All told, this wine and its label provide an object lesson not only in a few kickshaws of European history, but in what European wine production and labeling laws do. They help tell you exactly what you are drinking, but it takes a little experience to decipher the labels and especially to learn to see what isn't there. All the details that more serious and traditional wines carry, details assuring you, once you know the code behind them, of location, permitted grape variety, required vinification methods, necessary aging, and yes, historical background, are missing from this Mamertino. We know it's from Tenuta Amalia, but apart from that, it is permitted to say nothing about itself except that it's a "Product of Italy." The missing details matter more, the more money you want to spend and the more precisely you know what you want.

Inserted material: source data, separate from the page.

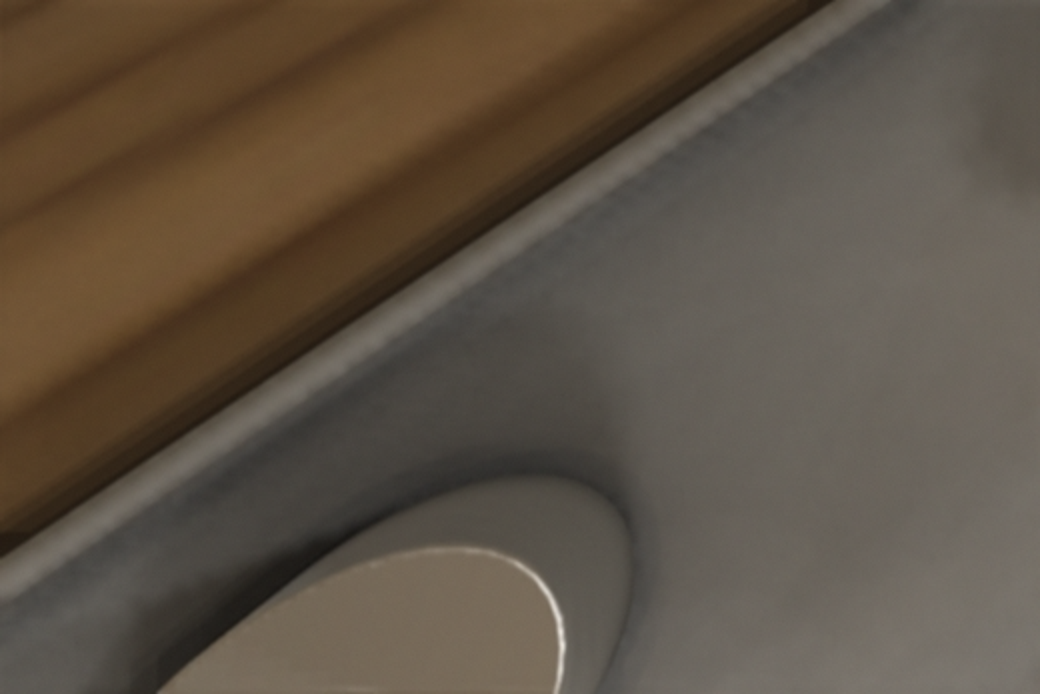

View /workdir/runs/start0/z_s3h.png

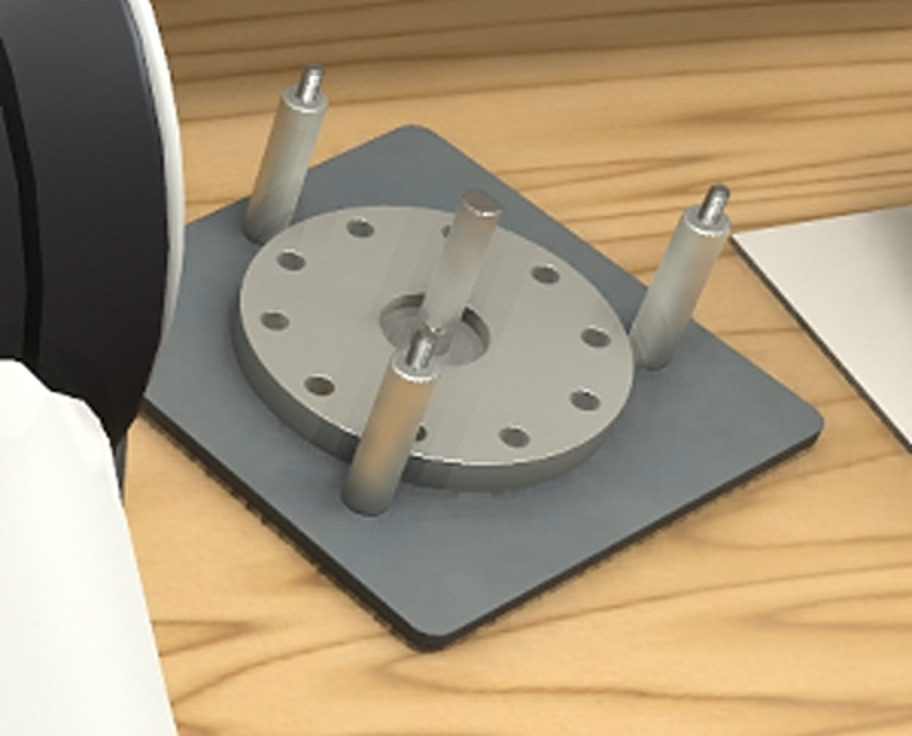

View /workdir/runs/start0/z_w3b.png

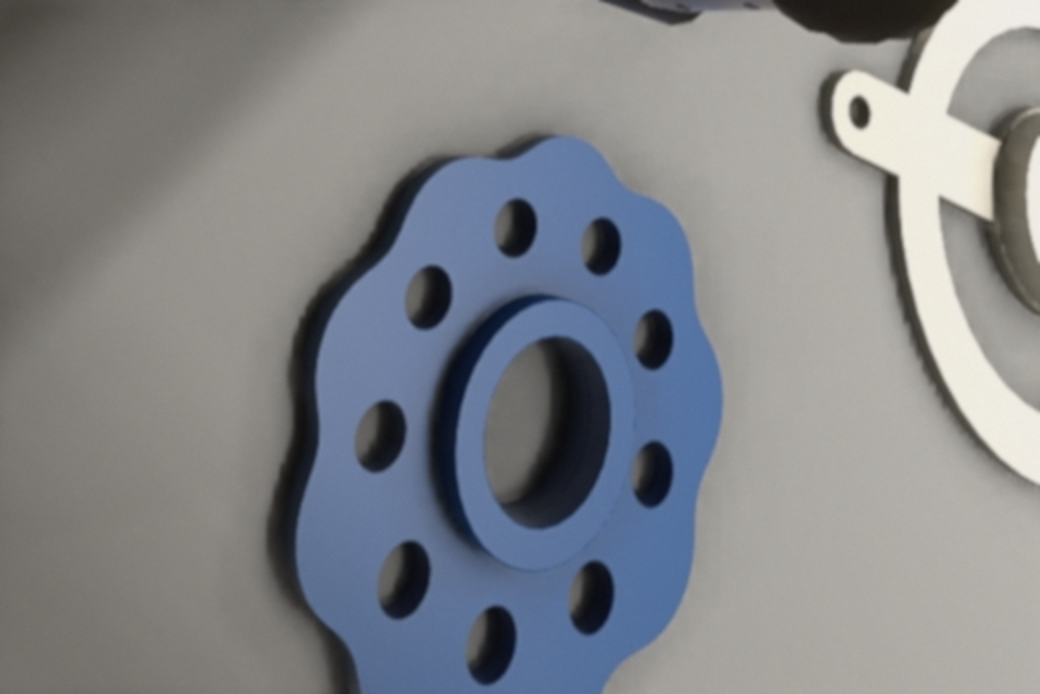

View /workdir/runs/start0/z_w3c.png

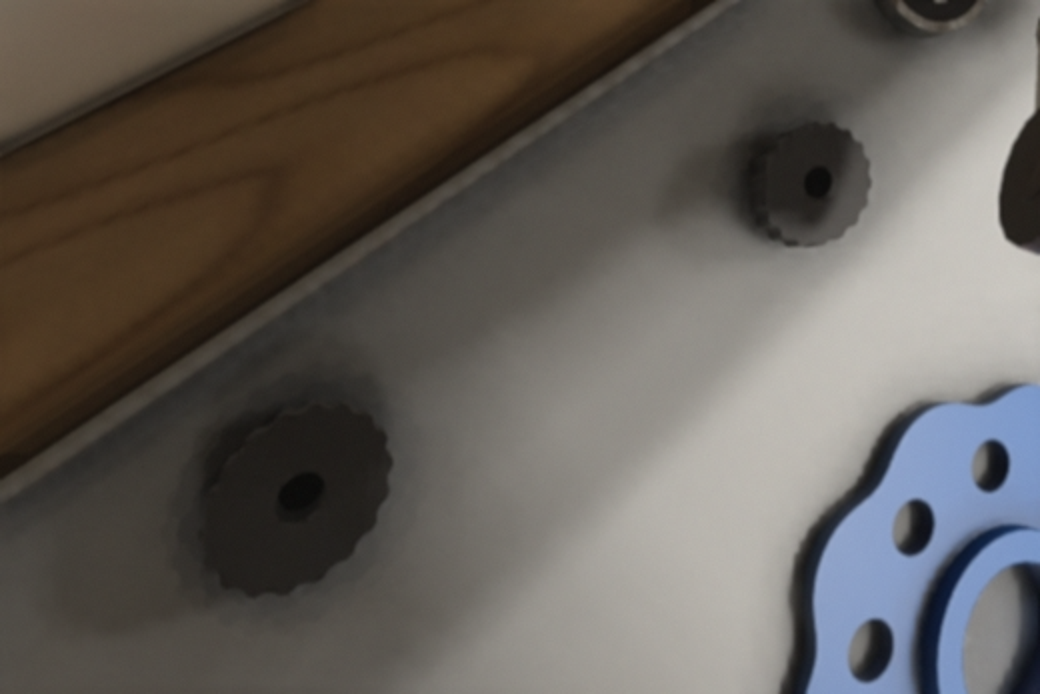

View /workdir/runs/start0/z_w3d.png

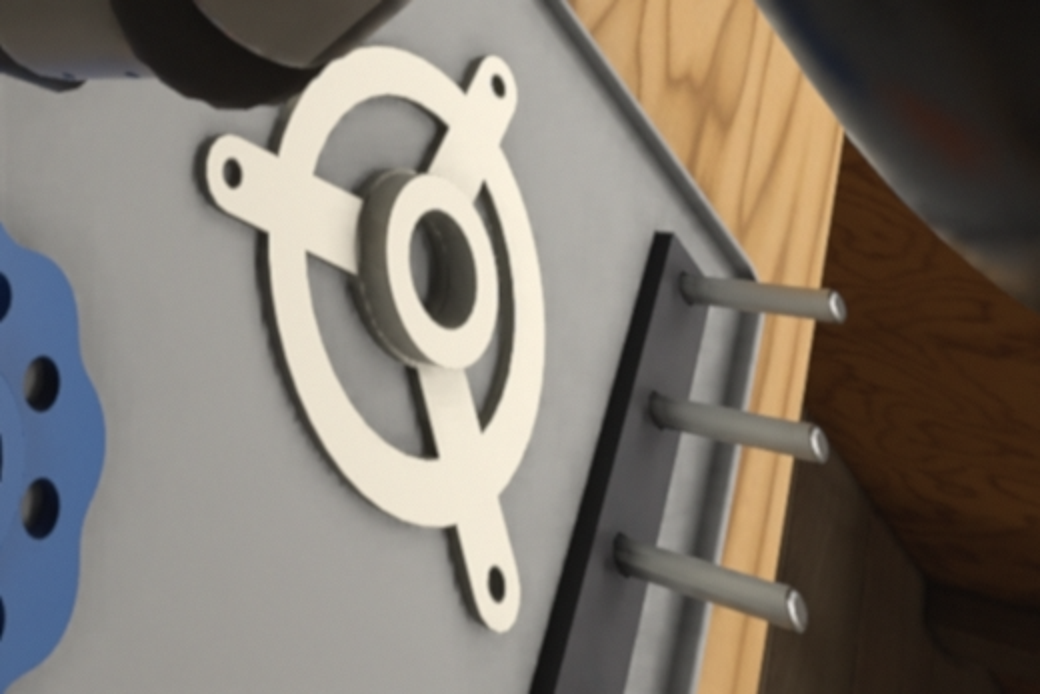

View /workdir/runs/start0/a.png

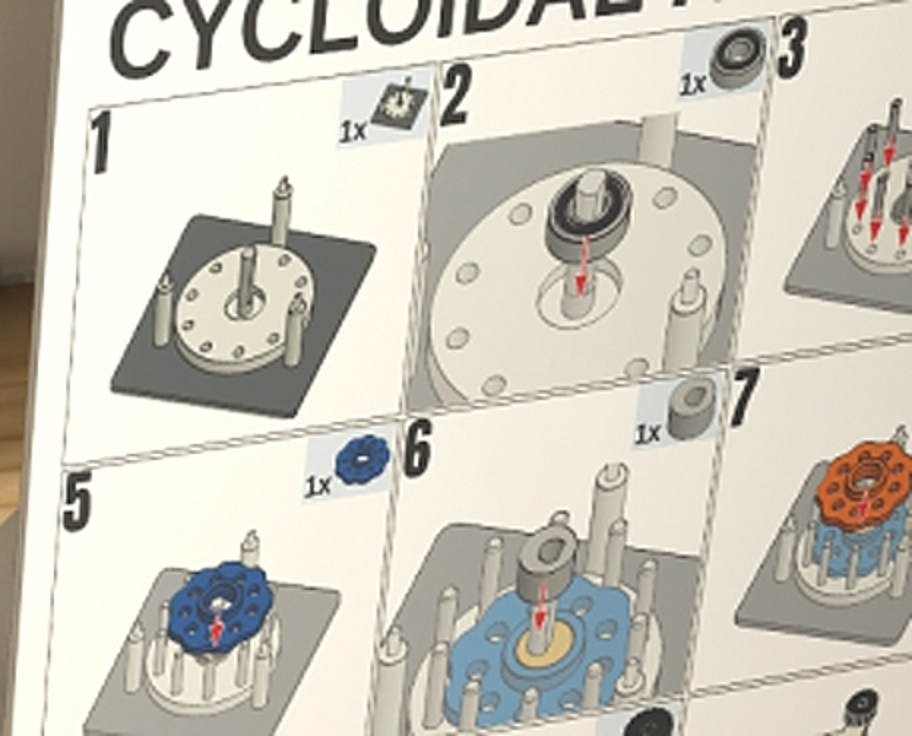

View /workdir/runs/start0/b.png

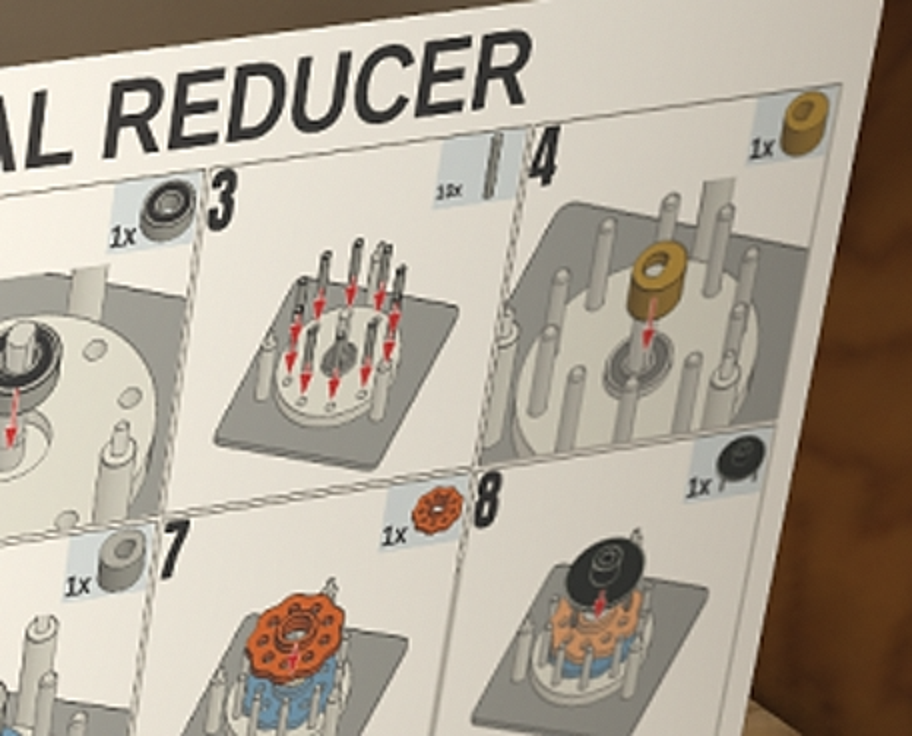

Interestingly, one of the biggest changes coming to a shelf near you, thanks to the recent changes in EU wine laws, is that European winemakers may now begin to add the name of the grape to their labels. That will be helpful for you and me, but imagine a serious collector, willing to spend money and knowing what he wants, looking (probably appalled) at his Barolo or his Petrus and seeing that each now helpfully says "nebbiolo" and "merlot" about itself.
Just like our Mamertino brightly announces, in bold capitals, "chardonnay." The smart people in New Berlin, Wisconsin may be way ahead of the curve here.